10. What is an auto-encoder?
Answer:
An autoencoder is an autonomous Machine learning algorithm that uses backpropagation principle, where the target values are set to be equal to the inputs provided. Internally, it has a hidden layer that describes a code used to represent the input.
Some Key Facts about the autoencoder are as follows:-
•It is an unsupervised ML algorithm similar to Principal Component Analysis
•Minimizes the same objective function as Principal Component Analysis
•It is a neural network
•The neural network’s target output is its input
11. Is it OK to connect from a Layer 4 output back to a Layer 2 input?
Answer:
Yes, this can be done considering that layer 4 output is from previous time step like in RNN. Also, we need to assume that previous input batch is sometimes- correlated with the current batch.
12. What is a Boltzmann Machine?
Answer:
Boltzmann Machine is a method to optimize the solution of a problem. The work of the Boltzmann machine is basically to optimize the weights and the quantity for the given problem.
Some important points about Boltzmann Machine −
•It uses recurrent structure.
•Consists of stochastic neurons, which consist one of the two possible states, either 1 or 0.
•The neurons in this are either in adaptive (free state) or clamped (frozen state).
•If we apply simulated annealing on discrete Hopfield network, then it would become Boltzmann Machine.
13. What is the role of the activation function?
Answer:
The activation function is a method to introduce non-linearity into the neural network helping it to learn more complex function. Furthermore, without which the neural network would be only able to learn linear function which is a linear combination of its input data.
Follow this link if you are looking forward to becoming an AI expert
Problem Solving
- Case study: How to validate A/B test results?
- Case study: How would you decide if the product team should work on a particular feature or not? In this case, it’s Search:
- Case study: Walk me through how would you predict who will renew their subscription next month? What data would you need to solve this? What analysis would you do? Would you build predictive models? If so, which algorithms?

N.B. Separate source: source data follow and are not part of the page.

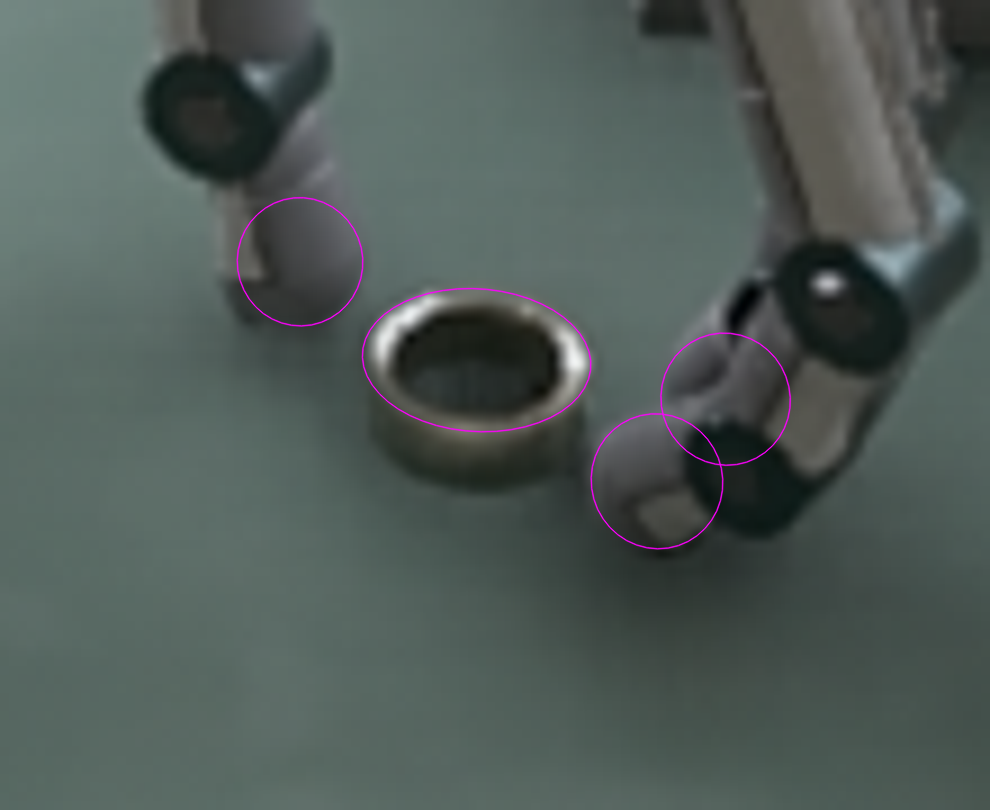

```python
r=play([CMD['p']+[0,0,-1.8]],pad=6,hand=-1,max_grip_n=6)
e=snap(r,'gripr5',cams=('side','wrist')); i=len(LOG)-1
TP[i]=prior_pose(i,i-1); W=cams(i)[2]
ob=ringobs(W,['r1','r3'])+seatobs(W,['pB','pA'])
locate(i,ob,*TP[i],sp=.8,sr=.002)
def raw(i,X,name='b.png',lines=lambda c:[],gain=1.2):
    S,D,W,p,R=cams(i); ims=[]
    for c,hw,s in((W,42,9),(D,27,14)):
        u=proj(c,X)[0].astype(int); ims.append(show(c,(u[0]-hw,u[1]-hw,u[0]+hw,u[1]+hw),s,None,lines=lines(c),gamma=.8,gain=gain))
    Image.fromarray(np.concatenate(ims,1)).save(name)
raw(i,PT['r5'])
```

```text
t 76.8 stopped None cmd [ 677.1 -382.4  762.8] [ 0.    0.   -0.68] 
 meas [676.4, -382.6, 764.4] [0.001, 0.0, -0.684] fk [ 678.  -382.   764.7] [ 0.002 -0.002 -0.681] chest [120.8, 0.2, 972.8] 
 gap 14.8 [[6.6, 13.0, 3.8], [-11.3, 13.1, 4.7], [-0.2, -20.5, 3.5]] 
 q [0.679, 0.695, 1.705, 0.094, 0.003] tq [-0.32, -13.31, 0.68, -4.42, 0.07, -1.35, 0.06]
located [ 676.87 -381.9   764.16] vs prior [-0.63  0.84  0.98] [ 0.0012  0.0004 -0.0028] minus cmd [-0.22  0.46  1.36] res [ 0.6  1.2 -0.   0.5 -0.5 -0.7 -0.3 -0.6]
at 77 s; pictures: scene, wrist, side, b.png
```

- Case study: How would you investigate a Drop in User Engagement?
Conclusion
It is the perfect time to move ahead of the curve and position yourself with the skills needed to fill these emerging gaps in data science and analysis. Most importantly, this is not only for people who are at the very beginning of their careers and who decide on the path to study. Hence, professionals already in the workforce can benefit from this data science trend, perhaps even more than their fresh counterparts.